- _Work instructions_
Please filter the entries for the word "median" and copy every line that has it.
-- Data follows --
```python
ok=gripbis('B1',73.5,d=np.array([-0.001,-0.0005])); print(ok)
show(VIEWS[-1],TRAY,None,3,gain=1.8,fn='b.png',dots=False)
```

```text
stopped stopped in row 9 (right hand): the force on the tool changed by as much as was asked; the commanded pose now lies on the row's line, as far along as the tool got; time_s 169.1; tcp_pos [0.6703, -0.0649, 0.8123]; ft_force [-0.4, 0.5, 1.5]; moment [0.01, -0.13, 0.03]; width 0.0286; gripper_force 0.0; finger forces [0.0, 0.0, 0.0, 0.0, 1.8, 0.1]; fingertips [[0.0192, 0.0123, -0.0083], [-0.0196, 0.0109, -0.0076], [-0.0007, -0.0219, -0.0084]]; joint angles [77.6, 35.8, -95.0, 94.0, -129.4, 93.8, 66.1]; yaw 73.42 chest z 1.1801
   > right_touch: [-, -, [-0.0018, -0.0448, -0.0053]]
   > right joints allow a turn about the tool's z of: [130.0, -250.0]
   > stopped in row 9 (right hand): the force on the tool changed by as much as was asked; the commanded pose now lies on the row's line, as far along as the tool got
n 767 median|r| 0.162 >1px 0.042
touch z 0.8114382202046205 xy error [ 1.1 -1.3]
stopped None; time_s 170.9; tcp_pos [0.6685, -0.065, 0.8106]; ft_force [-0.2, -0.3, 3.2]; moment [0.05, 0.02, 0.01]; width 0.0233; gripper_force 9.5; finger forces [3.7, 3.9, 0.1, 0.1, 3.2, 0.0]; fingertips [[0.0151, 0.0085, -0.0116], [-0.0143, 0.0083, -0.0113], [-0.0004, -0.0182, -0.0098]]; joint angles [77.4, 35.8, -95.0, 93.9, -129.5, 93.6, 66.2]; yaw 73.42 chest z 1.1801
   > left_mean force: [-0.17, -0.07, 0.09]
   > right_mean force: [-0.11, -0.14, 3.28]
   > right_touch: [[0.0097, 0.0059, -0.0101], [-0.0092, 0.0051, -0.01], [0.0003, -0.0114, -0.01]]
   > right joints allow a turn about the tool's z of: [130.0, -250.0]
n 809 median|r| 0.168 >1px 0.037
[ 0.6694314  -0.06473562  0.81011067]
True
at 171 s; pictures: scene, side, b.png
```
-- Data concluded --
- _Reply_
n 767 median|r| 0.162 >1px 0.042
n 809 median|r| 0.168 >1px 0.037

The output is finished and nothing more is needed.